Meskipun begitu, rencana Kei sepertinya telah diprediksi oleh sang paman. Dia kembali kecolongan.
Kei menahan diri untuk tak memijat pelipisnya. Dia menatap Shou lurus-lurus, kentara sekali menahan geram.
"Kenapa harus sekretaris?"
Shou kelihatan bersalah, tapi dia tetap membela diri dengan berujar, "Karena hanya dia wanita yang kulihat selama berhari-hari. Aku tak mau ambil risiko dengan bermain-main bersama public figure. Tak semua orang sepertimu yang bisa mendapatkan Yukie Kazahana, aktris terpanas dan terpopuler selama lima tahun terakhir yang mau menjalin hubungan tanpa status dan tanpa tuntutan komitmen apa pun, Berengsek."
Kei hanya berdecih pelan.

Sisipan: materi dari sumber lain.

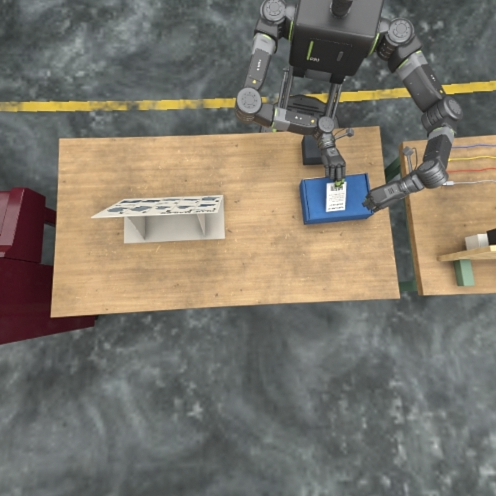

Dia menyesap minuman berkafein yang tersaji di hadapannya. Jam dinding telah menunjukkan pukul setengah sembilan. Dia kembali menatap Shou untuk memintanya tenang.
"Aku masih bisa membelamu di rapat dewan komisaris nanti," kata Kei. "Persentase keberhasilannya takkan begitu besar. Prediksiku, kau bakal lengser dari jabatanmu yang sekarang. Para orang tua tak pernah menoleransi skandal semacam ini meskipun dulu mereka juga sering terlibat kasus serupa, mungkin sampai sekarang pun masih." Kei mengembuskan napas pelan. "Hanya saja, dewan komisaris di perusahaanmu didominasi oleh keluargamu sendiri. Paman dan ayahmu takkan membiarkan perusahaan keluarga jatuh ke tangan orang asing. Mungkin sekarang saatnya kau menyerahkan posisi itu pada dia."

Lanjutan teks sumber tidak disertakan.